MI ESPAÑA VACIADA
MI ESPAÑA VACÍA
Aquella luz
mortecina que daba la amarillenta bombilla incandescente, sujeta sobre el muro,
a la salida del pueblo, era el límite a la oscuridad que comenzaba en un camino
de tierra pedregoso lleno de baches y que me llevaba hasta mi casa. Los dos
kilómetros de distancia se aliviaban en las noches de luna llena, y en su
ausencia una linterna remediaba algún que otro tropezón.
De día ese mismo camino lo recorría Aniceto con
su coche de caballos para llevar y traer viajeros a la estación del tren. El
señor Andrés, con su burro y un carro, retiraba mercancías para llevarlas a los
comercios del pueblo. Al de Rosario Santana me llevaba mi madre y disfrutaba
frente aquel mostrador variopinto de comestibles. En lo textil, como buen comerciante,
Luís Gutiérrez se ofrecía solícito a nuestra necesidad.
Por lo demás allá vivíamos apartados un grupo
de seis viviendas habitadas dependientes todas del ferrocarril. Mucho antes de llegar
a la estación estaba la casa de Manuel Benítez, donde los
trenes enfilaban un pequeño ascenso rodeados de un cañaveral. Después la de Antonio
Carrasco y junto a esta la casa, con cantina hacia el andén, de Marina y José.
No muy distante se erigía el edificio de la estación y yo vivía arriba.

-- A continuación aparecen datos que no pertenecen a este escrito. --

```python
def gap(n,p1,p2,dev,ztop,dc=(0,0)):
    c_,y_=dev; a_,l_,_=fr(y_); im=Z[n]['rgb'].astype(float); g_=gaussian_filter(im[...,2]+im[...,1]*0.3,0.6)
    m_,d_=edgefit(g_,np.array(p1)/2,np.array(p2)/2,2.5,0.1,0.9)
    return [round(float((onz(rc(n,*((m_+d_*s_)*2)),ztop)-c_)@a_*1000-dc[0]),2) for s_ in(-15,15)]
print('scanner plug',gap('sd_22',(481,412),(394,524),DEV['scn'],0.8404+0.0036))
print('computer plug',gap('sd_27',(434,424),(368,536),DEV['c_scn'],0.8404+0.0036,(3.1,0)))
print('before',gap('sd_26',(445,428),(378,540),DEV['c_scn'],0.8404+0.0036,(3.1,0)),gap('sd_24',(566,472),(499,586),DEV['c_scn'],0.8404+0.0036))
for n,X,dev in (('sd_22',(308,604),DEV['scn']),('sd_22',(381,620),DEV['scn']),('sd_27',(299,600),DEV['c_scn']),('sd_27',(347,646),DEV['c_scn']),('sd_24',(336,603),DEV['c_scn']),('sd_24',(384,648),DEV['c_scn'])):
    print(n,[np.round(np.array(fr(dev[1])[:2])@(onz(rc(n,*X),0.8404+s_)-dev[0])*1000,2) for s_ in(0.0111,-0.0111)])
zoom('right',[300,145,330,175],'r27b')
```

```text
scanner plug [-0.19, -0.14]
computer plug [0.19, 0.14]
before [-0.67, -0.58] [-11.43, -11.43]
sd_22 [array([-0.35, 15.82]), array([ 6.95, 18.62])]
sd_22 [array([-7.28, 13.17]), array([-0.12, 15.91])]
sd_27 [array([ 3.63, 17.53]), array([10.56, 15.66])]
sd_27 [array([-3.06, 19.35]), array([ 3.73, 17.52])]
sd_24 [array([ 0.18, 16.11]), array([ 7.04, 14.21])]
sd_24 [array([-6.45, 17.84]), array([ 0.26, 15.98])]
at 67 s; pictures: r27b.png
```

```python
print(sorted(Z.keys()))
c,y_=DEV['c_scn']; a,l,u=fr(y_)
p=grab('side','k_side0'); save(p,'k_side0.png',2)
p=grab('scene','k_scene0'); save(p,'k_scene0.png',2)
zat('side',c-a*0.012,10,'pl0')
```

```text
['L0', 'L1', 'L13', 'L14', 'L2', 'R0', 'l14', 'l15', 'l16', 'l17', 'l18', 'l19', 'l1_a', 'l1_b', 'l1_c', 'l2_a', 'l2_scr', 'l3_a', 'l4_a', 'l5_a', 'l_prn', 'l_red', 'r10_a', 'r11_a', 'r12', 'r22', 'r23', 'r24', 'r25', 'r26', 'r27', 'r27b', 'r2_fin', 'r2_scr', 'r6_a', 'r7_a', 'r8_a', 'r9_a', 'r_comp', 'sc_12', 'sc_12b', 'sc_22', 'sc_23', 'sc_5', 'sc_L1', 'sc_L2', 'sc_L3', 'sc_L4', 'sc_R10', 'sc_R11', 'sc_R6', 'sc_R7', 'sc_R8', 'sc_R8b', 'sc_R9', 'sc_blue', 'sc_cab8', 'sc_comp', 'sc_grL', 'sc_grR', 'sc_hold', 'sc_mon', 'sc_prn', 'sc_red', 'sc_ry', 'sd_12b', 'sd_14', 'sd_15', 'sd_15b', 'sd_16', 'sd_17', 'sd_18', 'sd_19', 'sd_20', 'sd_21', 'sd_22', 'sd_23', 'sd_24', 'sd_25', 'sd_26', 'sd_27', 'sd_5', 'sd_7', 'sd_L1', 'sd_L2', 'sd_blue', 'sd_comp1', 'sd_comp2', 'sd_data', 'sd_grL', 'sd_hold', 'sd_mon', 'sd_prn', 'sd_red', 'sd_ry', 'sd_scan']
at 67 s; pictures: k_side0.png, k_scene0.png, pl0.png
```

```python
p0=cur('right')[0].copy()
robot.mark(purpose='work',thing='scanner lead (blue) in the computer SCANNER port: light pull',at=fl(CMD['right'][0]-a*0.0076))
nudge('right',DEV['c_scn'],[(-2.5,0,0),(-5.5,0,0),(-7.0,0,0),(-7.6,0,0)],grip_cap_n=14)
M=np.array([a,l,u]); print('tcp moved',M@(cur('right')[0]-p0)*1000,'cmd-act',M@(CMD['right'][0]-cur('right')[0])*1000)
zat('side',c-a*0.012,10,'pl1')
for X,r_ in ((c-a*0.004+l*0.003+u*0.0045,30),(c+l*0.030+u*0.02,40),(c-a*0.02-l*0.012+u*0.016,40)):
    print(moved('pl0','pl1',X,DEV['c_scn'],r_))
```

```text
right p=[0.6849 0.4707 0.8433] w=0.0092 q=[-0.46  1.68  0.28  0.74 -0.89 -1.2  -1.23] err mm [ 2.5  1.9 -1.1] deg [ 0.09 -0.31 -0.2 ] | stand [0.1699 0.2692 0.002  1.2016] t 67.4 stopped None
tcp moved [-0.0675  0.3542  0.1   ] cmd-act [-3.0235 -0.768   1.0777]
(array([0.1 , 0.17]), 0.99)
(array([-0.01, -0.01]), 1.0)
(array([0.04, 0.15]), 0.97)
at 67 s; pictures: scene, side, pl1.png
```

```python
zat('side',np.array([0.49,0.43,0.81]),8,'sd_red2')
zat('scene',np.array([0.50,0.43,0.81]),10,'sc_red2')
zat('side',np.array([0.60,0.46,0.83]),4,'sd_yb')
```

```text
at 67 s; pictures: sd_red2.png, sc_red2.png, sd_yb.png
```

Cruzando las vías, enfrente de un muelle de carga y descarga, vivía Julio Cobos
y Francisco, el capataz, estas dos casas estaban rodeadas por hermosos jardines
bien cuidados. Mis amigos eran Pepín, el de la cantina, y Mari Juli, la nieta
de Cobos, con trencitas y pecosa. Todo el campo que nos rodeaba era nuestro
escenario de juegos, saltar una pared de piedras y entrar en un sembrado
de garbanzos, de habas, de trigo y…
difuminarnos.
En las noches de verano, al fresco, solíamos
escuchar una radio a pilas alumbrados por una luz de carburo, los mayores
escuchaban en el parte las faenas de “El Cordobés” en la plaza de toros de
turno y por supuesto eran comentadas a nuestro vecino Manuel Benítez, si se encontraba
por allí, y él daba unos pases al aire con todo el garbo del que disponía y
llevarse un aplauso de la concurrencia.
Cuando volví por allí, pasados muchos años,
sólo quedaba en pie el edificio de la estación, remodelado y cerrado, nada que
ver con el de mi niñez, era uno más de los apeaderos existentes en la red
ferroviaria. Me costó ubicarme y situar en el espacio las casas desaparecidas,
¿dónde estuvo exactamente la cantina con aquella plancha de madera abatible
para descubrir la barra de cara al andén?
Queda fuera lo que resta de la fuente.